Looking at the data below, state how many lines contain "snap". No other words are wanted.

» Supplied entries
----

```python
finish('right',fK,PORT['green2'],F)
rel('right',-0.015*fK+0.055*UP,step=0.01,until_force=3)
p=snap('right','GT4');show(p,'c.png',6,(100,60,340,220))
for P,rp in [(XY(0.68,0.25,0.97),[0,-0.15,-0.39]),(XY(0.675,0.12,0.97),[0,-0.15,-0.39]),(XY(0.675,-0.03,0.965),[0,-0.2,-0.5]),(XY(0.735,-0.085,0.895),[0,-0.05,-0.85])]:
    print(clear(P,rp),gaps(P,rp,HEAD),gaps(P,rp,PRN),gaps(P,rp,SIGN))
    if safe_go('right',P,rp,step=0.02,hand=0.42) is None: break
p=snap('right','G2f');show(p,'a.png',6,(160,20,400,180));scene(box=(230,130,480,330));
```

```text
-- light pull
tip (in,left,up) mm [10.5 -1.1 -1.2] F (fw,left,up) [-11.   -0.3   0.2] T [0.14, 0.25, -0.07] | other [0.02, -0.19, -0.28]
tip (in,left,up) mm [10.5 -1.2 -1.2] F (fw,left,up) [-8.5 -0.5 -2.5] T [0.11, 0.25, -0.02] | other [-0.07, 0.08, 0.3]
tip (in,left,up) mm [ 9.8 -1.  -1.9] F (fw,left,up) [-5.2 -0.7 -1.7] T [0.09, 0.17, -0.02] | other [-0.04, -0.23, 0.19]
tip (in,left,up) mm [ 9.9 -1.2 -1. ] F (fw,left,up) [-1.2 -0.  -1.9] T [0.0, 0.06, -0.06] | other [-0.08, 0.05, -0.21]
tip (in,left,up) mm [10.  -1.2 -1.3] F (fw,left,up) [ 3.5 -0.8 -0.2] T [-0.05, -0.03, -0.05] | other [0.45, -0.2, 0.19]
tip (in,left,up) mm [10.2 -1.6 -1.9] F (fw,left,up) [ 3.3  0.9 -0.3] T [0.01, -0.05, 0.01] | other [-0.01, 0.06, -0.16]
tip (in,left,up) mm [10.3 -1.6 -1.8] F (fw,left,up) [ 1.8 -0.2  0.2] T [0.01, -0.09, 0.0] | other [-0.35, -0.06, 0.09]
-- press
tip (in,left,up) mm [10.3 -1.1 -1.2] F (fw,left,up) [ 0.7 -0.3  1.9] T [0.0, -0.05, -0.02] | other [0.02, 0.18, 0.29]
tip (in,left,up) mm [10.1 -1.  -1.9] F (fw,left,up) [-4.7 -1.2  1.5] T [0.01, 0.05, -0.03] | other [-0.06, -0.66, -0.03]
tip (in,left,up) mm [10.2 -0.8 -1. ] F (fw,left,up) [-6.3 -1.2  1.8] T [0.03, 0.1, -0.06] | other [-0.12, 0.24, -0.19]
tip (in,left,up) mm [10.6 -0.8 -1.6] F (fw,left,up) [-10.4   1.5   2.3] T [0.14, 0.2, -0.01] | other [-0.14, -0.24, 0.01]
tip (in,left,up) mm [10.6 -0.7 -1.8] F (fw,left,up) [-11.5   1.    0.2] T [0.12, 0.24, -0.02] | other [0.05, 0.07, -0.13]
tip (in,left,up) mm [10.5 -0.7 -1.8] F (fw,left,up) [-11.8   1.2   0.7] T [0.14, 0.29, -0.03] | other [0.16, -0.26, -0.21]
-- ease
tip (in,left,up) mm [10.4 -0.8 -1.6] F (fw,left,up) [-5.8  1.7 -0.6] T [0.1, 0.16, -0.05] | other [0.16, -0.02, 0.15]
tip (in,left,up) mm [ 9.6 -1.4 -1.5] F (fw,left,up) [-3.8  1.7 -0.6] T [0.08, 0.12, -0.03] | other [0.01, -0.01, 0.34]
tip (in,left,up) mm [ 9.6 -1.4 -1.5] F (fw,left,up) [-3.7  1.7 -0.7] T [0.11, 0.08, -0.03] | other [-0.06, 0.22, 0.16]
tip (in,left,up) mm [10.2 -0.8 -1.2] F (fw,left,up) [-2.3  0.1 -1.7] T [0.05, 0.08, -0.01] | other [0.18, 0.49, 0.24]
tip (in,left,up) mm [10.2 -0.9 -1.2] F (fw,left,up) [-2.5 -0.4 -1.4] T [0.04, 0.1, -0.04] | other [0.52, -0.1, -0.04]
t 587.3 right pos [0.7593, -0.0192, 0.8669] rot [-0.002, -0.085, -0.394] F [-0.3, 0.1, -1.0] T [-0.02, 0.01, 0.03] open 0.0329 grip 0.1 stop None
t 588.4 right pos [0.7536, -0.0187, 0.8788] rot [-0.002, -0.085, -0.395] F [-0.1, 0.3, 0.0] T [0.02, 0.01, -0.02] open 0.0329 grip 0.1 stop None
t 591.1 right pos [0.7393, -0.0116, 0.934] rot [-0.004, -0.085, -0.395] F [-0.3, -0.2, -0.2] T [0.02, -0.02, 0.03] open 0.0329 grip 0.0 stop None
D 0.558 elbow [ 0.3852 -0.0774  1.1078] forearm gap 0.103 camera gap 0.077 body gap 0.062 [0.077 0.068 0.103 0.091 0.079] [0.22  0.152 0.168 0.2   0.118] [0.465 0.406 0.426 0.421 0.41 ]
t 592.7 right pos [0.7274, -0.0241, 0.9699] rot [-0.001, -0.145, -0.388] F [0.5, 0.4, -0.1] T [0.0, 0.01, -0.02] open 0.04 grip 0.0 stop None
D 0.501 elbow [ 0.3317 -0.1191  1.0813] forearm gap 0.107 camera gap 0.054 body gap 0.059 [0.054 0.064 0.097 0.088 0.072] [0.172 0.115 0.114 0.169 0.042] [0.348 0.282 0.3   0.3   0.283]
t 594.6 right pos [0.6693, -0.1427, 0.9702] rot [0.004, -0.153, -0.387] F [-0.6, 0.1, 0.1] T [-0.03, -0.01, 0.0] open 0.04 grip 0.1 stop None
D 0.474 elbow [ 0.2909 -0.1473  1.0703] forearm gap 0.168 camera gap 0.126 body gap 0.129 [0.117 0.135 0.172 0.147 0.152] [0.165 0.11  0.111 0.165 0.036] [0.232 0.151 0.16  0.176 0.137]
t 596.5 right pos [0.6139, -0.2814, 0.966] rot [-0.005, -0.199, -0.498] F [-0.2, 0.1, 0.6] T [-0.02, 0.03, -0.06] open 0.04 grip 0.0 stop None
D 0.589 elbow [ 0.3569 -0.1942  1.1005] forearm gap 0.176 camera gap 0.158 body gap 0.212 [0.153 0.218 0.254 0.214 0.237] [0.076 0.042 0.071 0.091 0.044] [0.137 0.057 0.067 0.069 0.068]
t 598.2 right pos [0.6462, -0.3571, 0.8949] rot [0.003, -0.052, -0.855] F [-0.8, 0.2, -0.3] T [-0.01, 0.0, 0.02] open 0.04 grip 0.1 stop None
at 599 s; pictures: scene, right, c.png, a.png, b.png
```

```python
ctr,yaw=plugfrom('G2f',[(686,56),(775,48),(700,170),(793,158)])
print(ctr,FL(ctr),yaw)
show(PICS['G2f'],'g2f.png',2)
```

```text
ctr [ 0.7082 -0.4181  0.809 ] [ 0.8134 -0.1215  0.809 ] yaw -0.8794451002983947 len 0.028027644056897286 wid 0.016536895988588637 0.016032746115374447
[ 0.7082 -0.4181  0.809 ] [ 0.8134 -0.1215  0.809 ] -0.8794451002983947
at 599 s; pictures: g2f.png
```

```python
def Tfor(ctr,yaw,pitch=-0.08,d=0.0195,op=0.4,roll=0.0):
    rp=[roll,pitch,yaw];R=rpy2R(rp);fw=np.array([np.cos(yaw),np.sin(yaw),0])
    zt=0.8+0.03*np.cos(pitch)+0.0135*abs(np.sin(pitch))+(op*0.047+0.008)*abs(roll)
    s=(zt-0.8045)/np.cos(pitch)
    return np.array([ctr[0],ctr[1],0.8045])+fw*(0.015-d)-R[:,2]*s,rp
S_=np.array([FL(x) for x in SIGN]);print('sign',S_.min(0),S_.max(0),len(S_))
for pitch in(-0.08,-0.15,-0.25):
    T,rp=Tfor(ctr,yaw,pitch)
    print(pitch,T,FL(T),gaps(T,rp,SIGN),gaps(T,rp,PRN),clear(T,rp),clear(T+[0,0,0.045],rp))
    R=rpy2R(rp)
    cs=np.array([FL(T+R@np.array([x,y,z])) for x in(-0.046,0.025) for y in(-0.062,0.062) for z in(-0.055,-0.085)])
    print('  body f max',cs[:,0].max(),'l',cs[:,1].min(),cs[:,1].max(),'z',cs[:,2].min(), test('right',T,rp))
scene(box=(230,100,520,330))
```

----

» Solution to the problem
2